1 XHM2 – Extraordinarily High Maintenance 


The story
I made this one for myself originally. I had this idea about using all my favourite materials, the ones I love most – all natural ones – just to see what would happen. This is not the best way to make a scent. Imagine what it would be like if you wanted to cook a meal with masses of expensive foods and nothing to lighten it. The same kind of thing happens.
 It was dense and flat and not much fun, but I kept it to see if it would improve over time. Well, yes. But it just became dense, flat and smooth.
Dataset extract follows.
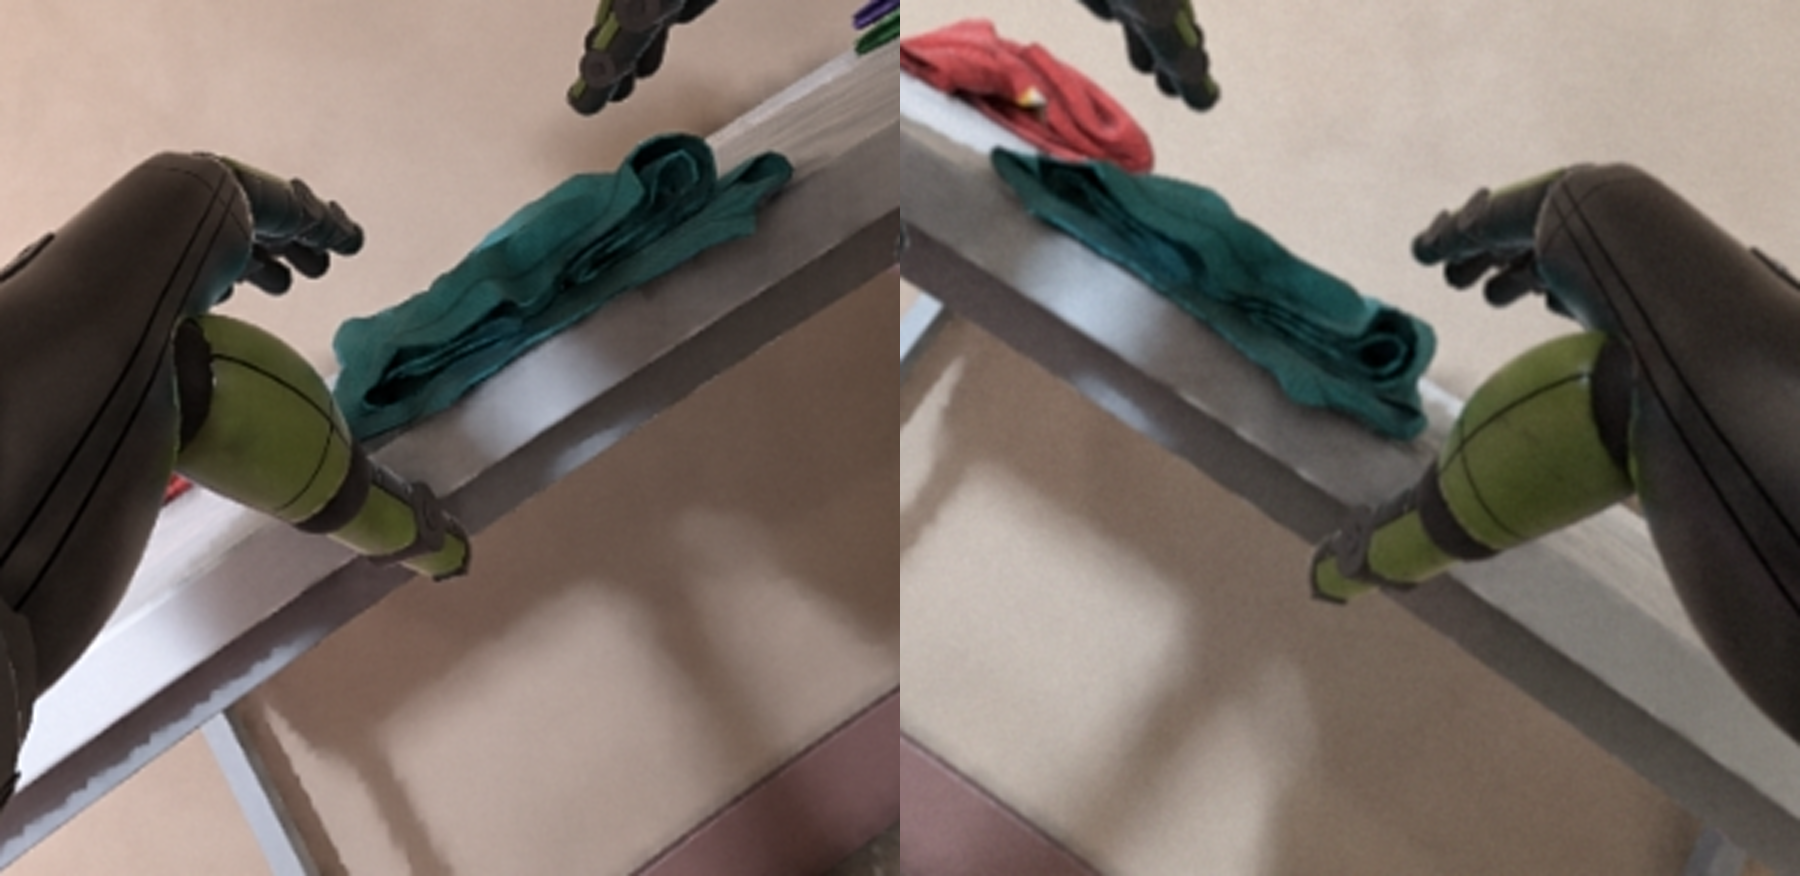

I decided to open it up with some airiness and lightness. To do this, you bung in some synthetic molecules that stop in sinking like a lead balloon. It’s a bit like remembering to put the sodium bicarbonate in your cupcakes. That’s baking soda, for everyone who fell asleep in chemistry. With the synthetic chemicals they taste great; without them – flat, dense and sticky. It’s the same with scent. So it became XHM2. One half posh and heavy, one half light and lovely but a little airheaded. Put them together and leave it long enough and they blend to form something halfway decent, IMHO.

The materials
It’s got cedrat, coriander, cardamom, pink peppercorn, pink grapefruit, raspberry leaf absolute, oakmoss, opoponax, vanilla, rose geranium, rose absolute, davana, hyacinth and vanilla.
To open it up, I added cedramber and bergamot plus a dash of gamma undecalactone, the peachy one.